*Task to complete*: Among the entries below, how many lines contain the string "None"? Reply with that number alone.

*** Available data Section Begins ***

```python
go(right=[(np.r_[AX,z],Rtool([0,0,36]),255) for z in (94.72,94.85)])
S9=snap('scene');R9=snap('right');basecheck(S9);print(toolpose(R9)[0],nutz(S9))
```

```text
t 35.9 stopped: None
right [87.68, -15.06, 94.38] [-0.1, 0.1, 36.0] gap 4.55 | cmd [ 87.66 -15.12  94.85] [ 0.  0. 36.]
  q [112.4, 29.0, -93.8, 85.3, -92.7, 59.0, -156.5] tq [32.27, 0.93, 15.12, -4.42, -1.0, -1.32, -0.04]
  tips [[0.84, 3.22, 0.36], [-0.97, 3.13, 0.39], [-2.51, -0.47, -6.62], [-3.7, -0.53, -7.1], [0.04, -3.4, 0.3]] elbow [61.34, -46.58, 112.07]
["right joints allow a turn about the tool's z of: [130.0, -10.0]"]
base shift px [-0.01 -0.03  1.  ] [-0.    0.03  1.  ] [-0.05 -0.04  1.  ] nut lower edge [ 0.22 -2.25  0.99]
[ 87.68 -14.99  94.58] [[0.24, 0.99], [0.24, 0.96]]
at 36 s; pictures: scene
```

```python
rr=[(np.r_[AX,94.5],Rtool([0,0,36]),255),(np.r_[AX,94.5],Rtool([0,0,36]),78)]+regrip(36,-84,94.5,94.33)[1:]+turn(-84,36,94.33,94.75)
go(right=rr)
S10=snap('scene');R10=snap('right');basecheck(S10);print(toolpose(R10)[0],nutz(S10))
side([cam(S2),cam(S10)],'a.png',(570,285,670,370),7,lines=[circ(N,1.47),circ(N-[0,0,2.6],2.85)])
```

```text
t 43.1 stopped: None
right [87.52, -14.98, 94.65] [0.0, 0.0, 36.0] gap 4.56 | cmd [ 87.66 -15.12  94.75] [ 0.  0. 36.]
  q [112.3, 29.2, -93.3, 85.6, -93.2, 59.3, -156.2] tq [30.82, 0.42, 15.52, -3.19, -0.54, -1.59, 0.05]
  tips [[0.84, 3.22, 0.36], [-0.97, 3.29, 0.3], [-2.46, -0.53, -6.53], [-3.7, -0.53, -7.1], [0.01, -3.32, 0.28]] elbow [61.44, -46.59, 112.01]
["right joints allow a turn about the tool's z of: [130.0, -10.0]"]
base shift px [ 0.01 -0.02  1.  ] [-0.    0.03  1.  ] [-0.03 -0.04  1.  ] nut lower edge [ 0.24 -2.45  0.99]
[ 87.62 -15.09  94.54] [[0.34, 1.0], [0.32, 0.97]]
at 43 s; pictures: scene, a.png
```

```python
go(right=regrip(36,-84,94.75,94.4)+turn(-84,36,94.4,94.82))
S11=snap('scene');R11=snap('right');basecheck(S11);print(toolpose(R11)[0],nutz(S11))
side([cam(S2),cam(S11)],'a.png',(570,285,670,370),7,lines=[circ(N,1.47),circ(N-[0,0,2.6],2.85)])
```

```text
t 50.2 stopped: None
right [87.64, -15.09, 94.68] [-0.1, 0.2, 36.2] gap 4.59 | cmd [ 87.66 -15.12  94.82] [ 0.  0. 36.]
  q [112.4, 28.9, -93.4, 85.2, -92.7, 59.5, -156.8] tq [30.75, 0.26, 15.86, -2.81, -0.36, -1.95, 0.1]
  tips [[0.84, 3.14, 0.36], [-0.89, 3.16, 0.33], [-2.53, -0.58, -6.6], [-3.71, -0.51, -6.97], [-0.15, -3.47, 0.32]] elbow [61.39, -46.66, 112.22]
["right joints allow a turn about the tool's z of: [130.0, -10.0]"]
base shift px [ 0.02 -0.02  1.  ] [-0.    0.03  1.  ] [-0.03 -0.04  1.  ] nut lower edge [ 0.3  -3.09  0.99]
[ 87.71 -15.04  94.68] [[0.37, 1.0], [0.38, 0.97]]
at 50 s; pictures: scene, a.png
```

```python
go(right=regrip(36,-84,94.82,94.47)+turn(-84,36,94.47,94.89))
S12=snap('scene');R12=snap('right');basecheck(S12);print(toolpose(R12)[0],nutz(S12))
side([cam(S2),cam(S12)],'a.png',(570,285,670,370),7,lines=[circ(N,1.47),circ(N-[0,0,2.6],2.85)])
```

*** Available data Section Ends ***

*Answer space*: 3